It was very kind of you to write me in support of the Youth Employment Act and the National Service Corps. As you know, I have sent a message to the Congress, asking for favorable action on these proposals at an early date.

The operations of the Youth Conservation Corps and the National Service Corps will be nationwide in scope. The organizations will draw their membership from many communities and will function in many states. I am very pleased that the Indian tribes as well as citizens interested in Indian welfare have fully recognized the benefits which Indian reservation areas can obtain from these programs.

To the extent that the new proposals apply to and benefit the first Americans, they are, as you have pointed out, further steps in carrying out the Indian program outlined in my letter to you of October 28, 1960. I am pleased to note, and I am sure you are too, that we have moved along quite a distance on the road which we set out to travel. In addition to the benefits which Indian communities, along with other localities, are realizing under the Area Redevelopment Act, much has been done through the Bureau of Indian Affairs to stimulate greater human development and fuller economic development on Indian reservations.

In the field of education, for example, funds have been provided during the past two years to build classrooms and dormitories that will accommodate an additional 7,000 Indian students. Last year 4,500 Indian young people attended colleges and other post-high school institutions and more than $1.5 million is now available to provide scholarship aid for such students. About $700,000 is being provided by 36 tribal organizations and $650,000 by the Bureau of Indian Affairs.

The Indian Bureau's vocational training program for those from 18 to 35 is now helping about twice as many young Indians as it was two years ago; 1,400 are now enrolled in such courses as compared with 700 in 1961. By June the number will rise to 1,500.

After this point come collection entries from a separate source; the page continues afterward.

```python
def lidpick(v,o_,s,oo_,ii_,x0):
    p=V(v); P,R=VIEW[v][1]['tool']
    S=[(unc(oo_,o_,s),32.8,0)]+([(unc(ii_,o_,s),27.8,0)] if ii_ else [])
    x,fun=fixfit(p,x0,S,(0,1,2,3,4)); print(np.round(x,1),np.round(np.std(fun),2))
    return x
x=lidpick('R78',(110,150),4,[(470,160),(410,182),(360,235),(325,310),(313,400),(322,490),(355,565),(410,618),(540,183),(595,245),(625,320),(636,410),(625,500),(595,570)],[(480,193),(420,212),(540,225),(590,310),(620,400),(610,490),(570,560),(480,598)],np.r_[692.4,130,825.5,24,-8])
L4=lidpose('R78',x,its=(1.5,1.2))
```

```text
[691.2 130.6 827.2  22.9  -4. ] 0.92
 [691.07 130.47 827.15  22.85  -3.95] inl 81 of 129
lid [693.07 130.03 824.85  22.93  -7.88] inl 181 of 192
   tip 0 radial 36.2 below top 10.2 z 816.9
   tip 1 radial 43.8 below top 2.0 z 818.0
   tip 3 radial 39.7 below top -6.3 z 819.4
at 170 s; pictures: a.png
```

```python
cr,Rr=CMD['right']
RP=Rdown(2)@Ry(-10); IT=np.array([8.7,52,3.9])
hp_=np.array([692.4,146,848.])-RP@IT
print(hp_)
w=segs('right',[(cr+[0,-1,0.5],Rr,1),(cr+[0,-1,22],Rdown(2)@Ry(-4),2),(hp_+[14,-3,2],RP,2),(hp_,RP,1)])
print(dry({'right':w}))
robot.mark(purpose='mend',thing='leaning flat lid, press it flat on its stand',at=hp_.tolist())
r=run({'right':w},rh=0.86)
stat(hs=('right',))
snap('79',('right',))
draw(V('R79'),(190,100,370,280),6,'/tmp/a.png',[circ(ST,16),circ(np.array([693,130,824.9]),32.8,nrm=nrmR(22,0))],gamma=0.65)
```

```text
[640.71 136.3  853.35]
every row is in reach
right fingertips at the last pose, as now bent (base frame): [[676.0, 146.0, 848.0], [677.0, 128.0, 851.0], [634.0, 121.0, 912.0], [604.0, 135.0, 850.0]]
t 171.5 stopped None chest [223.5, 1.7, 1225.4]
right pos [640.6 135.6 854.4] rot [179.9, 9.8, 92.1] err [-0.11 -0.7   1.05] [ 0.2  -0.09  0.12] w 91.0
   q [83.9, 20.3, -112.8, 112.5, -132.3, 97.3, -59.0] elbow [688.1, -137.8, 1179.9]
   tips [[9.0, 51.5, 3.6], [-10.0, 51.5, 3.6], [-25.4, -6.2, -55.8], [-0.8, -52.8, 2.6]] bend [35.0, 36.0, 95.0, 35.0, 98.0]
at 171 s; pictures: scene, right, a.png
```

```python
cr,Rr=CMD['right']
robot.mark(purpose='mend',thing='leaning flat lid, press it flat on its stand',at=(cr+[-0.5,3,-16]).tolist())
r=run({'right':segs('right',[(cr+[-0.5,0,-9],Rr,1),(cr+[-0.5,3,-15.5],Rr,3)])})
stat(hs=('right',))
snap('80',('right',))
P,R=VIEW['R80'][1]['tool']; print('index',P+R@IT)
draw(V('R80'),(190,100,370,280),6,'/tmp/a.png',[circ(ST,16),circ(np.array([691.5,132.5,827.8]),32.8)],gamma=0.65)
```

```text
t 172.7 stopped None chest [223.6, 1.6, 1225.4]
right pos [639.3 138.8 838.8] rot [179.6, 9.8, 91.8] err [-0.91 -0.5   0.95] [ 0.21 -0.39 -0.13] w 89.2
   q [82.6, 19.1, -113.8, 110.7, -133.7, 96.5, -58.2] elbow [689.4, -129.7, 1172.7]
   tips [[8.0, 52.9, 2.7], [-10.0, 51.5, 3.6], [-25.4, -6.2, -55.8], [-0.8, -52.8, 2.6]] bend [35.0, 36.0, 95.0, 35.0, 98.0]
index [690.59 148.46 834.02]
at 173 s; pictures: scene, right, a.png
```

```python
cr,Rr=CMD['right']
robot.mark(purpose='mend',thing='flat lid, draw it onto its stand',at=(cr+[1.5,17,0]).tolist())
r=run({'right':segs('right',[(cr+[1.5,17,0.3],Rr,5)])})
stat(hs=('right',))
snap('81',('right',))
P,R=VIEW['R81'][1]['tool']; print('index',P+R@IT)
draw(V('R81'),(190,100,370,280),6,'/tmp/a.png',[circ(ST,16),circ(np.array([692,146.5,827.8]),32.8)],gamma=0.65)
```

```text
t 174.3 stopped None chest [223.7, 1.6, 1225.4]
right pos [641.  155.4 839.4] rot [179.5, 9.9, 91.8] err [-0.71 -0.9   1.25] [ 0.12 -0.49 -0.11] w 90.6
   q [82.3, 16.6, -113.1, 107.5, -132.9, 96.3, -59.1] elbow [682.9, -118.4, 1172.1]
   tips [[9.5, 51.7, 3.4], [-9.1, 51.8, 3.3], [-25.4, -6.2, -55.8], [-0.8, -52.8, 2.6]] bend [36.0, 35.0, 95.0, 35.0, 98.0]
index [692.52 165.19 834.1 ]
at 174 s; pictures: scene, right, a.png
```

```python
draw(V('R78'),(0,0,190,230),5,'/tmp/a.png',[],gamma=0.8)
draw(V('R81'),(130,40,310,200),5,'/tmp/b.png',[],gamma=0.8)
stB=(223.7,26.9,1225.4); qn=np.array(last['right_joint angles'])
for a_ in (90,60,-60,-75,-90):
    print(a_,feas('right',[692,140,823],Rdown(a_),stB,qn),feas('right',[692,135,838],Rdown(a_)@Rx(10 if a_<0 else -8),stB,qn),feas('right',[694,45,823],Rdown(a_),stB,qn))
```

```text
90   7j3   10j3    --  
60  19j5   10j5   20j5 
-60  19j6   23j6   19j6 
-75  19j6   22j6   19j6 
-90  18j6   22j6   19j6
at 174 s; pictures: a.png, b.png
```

On the economic development side, more than 1,000 Indians are now working in 27 plants which have been established over the past several years on or near reservations as a result of the Indian Bureau's industrial development program. They make up about

75 percent of the work force in these plants and have achieved an excellent reputation for skill, especially in operations requiring eye-hand coordination and small muscle movements.

Under the Accelerated Public Works Program $12 million has been made available for 88 projects in Indian reservations in 19 states. At the end of February 3,600 Indians were employed on these projects.

Jobs for Indians on the reservations have also been increased substantially by the Bureau's policy of shifting as much of its construction work as possible to force account. In the 18 months ending last December the Bureau added nearly 1,400 Indians to its force account payrolls, bringing the total number so employed over 3,000. This year nearly $30 million is going for force account work--more than twice the total in 1961. In addition, over 7,000 Indians are employed on the Bureau's regular staff at installations throughout the country; their combined annual salaries total over $35 million.

To provide greater financing for Indian economic enterprises on the reservations, the authorization for the Bureau's revolving credit fund has been increased by $ 10 million to a total of $27 million. Bureau loans totaling $25 million have been extended to 142 tribal enterprises and the tribes have committed to these enterprises an additional $14 million.

The need for better housing on Indian reservations is, as you know, tremendous but a good start has been made on the road to improvement. After 25 years of the low-rent housing program, the first units to be built on an Indian reservation--50 units on the Pine Ridge Reservation in South Dakota-are now under roof and 10 are already occupied. About 40 other reservations have shown interest in such housing.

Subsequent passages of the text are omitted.